4. Section 9.13 of the Credit Agreement is hereby amended to read in
its entirety as follows:
"Section 9.13 Tangible Net Worth. The Borrower will not permit
its Tangible Net Worth to be less than $130,000,000 at any time plus
50% of its Consolidated Net Income, if positive, (determined in
accordance with GAAP) for each fiscal year of the Company, ending after
the fiscal year ended December 31, 1998."
5. Section 9.14 of the Credit Agreement is hereby amended by
substituting the word "EBITDAX" for the word "EBITDA".
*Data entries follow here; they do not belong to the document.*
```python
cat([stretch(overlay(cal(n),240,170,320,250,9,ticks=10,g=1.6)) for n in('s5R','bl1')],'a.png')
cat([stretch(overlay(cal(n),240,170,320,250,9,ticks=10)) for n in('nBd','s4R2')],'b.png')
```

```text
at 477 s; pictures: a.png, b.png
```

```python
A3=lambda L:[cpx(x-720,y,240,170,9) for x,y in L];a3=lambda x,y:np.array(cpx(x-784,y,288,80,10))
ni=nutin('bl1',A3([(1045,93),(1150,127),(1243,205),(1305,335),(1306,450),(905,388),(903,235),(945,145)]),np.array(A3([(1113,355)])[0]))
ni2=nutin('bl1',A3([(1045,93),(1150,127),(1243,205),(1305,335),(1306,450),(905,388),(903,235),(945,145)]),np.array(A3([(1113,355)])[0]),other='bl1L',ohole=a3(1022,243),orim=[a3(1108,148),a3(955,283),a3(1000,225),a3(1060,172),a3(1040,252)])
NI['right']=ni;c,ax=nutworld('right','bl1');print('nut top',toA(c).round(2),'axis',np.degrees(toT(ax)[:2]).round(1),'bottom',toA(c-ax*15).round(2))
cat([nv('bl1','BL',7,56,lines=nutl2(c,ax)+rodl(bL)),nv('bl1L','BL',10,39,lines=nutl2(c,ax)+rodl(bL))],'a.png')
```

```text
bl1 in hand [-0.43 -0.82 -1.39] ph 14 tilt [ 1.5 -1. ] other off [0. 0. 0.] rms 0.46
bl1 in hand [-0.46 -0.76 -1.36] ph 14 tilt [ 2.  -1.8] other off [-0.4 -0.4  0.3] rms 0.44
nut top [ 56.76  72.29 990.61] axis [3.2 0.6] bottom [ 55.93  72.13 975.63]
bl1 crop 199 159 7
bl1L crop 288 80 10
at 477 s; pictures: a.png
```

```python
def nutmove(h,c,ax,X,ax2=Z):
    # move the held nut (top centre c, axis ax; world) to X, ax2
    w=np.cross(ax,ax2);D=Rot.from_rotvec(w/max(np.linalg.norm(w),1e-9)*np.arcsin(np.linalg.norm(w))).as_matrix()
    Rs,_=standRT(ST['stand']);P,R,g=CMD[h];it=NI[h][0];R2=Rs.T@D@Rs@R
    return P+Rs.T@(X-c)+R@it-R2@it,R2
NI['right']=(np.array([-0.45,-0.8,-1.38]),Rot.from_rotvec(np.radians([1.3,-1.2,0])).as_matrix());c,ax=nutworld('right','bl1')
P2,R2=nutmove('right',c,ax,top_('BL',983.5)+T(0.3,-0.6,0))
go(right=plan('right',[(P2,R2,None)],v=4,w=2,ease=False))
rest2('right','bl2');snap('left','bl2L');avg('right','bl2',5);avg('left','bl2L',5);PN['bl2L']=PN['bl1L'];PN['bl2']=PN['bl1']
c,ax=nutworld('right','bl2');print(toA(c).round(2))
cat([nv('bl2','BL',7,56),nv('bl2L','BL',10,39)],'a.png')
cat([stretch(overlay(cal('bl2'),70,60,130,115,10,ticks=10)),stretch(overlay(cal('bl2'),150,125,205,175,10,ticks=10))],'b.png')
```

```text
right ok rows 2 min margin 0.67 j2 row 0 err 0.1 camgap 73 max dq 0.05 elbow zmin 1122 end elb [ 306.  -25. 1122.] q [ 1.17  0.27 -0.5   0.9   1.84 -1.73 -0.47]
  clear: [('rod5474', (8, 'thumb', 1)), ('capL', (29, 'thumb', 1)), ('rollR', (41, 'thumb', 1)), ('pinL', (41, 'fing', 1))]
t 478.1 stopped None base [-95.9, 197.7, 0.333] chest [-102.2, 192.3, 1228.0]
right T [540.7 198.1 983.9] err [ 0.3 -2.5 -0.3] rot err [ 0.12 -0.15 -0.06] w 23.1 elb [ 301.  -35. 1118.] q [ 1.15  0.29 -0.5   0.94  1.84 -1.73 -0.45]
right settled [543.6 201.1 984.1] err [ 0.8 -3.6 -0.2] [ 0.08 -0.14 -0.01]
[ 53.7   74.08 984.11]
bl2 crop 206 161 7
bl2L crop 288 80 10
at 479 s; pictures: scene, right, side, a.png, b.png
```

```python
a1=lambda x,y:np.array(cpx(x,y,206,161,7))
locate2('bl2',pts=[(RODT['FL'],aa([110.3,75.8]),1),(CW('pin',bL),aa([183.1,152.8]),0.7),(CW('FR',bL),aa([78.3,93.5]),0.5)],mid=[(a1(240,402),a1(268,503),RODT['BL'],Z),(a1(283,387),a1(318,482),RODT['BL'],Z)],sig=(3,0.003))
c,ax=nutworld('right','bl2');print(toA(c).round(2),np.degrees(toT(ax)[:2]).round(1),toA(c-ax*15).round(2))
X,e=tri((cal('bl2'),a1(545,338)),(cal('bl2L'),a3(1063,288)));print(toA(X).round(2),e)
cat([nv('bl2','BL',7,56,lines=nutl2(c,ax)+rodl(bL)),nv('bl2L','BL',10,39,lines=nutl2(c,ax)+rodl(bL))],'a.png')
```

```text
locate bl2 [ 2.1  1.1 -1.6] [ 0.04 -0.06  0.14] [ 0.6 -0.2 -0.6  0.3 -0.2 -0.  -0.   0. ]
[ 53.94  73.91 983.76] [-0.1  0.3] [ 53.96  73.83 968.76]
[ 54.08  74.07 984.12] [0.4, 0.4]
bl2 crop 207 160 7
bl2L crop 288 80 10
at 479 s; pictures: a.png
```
6. The Majority Lenders hereby consent to an amendment of the 93
Indenture, an amendment of the 96 Indenture and an amendment of the 98 Indenture
as outlined on Schedule 1 hereto.
7. This Amendment shall become binding on the Lenders when, and only
when, the following conditions shall have been satisfied and the Agent shall
have received each of the following, as applicable, in form and substance
satisfactory to the Agent or its counsel:
(a) counterparts of this Amendment executed by the Borrower
and the Majority Lenders; and
(b) such other documents as it or its counsel may reasonably
request.
8. The parties hereto hereby acknowledge and agree that, except as
specifically supplemented and amended, changed or modified hereby, the Credit
Agreement shall remain in full force and effect in accordance with its terms.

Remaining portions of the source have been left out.